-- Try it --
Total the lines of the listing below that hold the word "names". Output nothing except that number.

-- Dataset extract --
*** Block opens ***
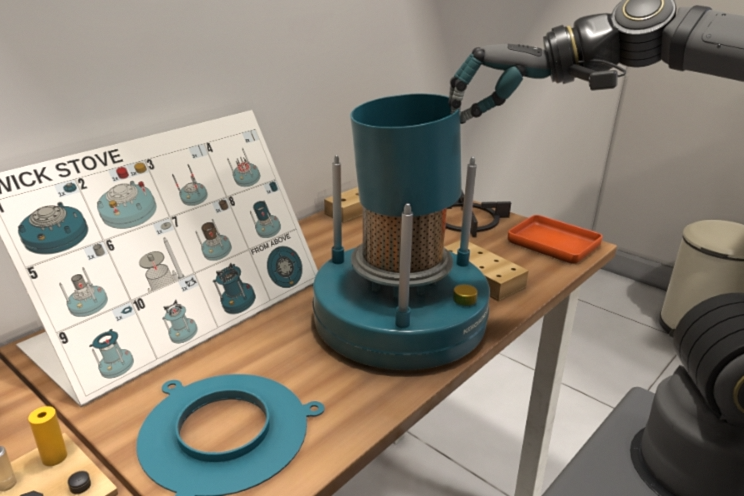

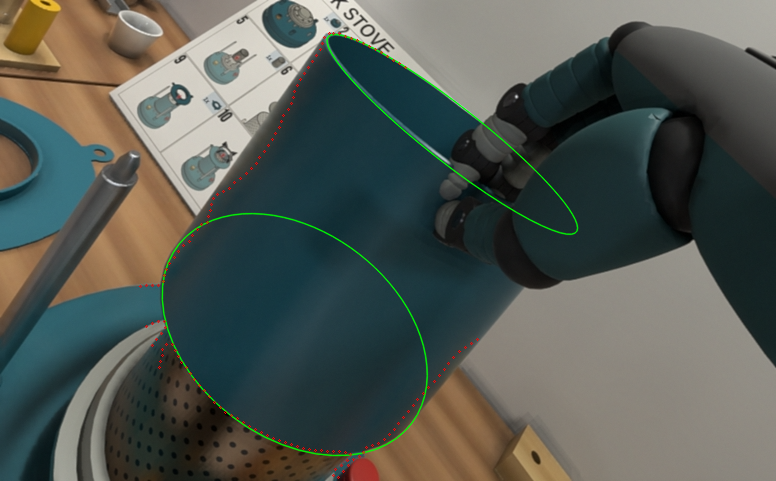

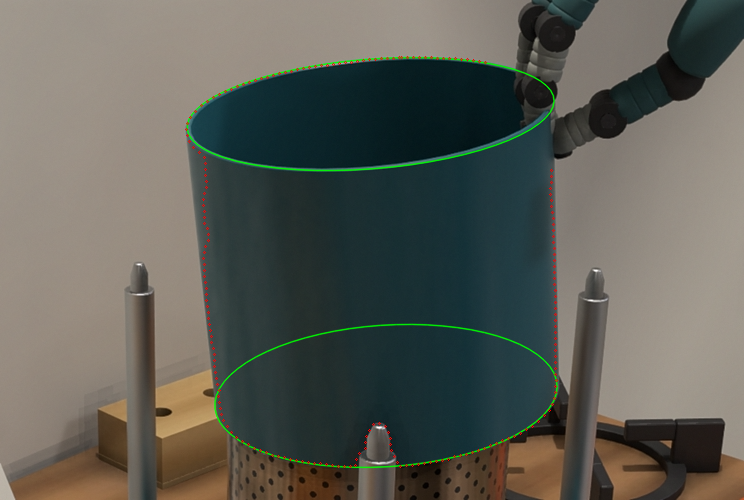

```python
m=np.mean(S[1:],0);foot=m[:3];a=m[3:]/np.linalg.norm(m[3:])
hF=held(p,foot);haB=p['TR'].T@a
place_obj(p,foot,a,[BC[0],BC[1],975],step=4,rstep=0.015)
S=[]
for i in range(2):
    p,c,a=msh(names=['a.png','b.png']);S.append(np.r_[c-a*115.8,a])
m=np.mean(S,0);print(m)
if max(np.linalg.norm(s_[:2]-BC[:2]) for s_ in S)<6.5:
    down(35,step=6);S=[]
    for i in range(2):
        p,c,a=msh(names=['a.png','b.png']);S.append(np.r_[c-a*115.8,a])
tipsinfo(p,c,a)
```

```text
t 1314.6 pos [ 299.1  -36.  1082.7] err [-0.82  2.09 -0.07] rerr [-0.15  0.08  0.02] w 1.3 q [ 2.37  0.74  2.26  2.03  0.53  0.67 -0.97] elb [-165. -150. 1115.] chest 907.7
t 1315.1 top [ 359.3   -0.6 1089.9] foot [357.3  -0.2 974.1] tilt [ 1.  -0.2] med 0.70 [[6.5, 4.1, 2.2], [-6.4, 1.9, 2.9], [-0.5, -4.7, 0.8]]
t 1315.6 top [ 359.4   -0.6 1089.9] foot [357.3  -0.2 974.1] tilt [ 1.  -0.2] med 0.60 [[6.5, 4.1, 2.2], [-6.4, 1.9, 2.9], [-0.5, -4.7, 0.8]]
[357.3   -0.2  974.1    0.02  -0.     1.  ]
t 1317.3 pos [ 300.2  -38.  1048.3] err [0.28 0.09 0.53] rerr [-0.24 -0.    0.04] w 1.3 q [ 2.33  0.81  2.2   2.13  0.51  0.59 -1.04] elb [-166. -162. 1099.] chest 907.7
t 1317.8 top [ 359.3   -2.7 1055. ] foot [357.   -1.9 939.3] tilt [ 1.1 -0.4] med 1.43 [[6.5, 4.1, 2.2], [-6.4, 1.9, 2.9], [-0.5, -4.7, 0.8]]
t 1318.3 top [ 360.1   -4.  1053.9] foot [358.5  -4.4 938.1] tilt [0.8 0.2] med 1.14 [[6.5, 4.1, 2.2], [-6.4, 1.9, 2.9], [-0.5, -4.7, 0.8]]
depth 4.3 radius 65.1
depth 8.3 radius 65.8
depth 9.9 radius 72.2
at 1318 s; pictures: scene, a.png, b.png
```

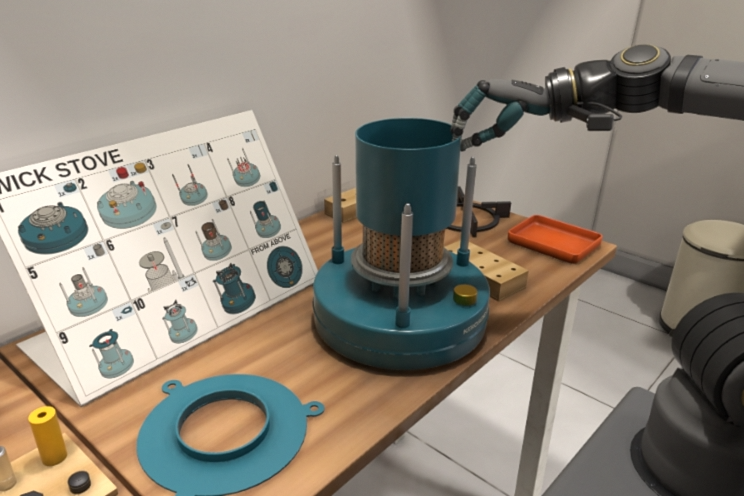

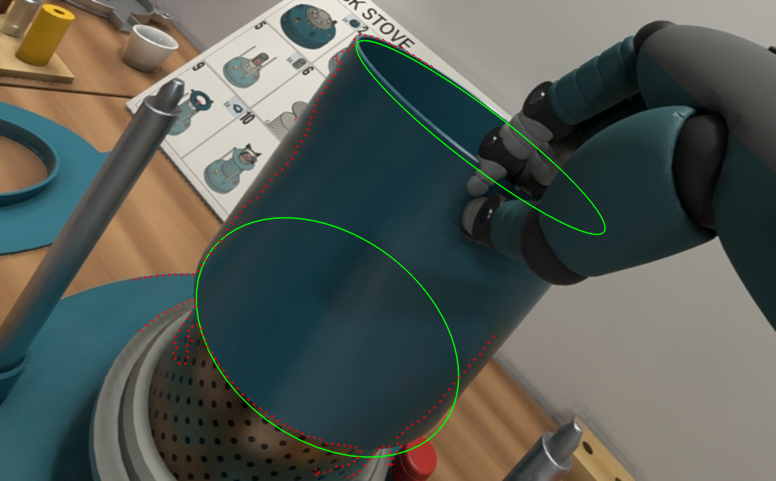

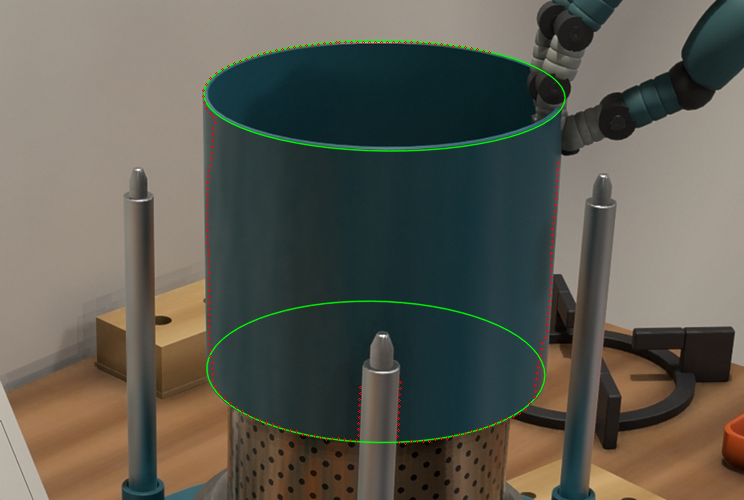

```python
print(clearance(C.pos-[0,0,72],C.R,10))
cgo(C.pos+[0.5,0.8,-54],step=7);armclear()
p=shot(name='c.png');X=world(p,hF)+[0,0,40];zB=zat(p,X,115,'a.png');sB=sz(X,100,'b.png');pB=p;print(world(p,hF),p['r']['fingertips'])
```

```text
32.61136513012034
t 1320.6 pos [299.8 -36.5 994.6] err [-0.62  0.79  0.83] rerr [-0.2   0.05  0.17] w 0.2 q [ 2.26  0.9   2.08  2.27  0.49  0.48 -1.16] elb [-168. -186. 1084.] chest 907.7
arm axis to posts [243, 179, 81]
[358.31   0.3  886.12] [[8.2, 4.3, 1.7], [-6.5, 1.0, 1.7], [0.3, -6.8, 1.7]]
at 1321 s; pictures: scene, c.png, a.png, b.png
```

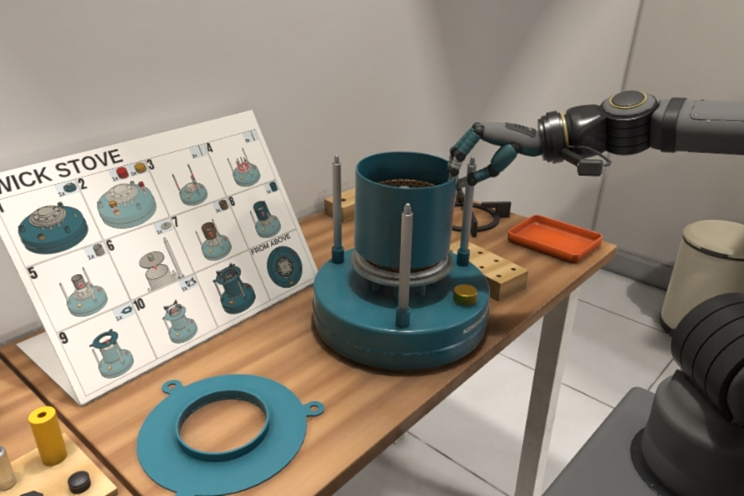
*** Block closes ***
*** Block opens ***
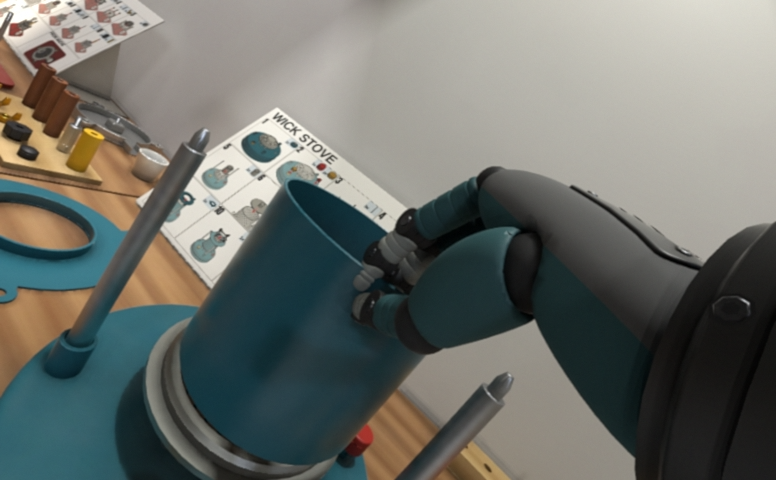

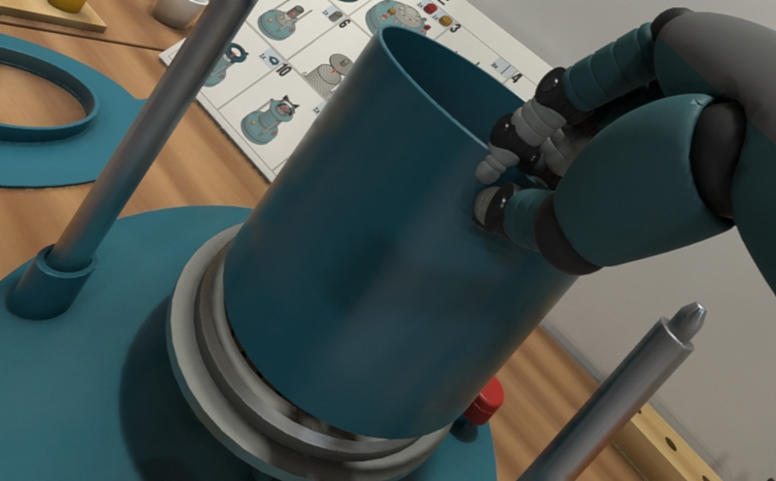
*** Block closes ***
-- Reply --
2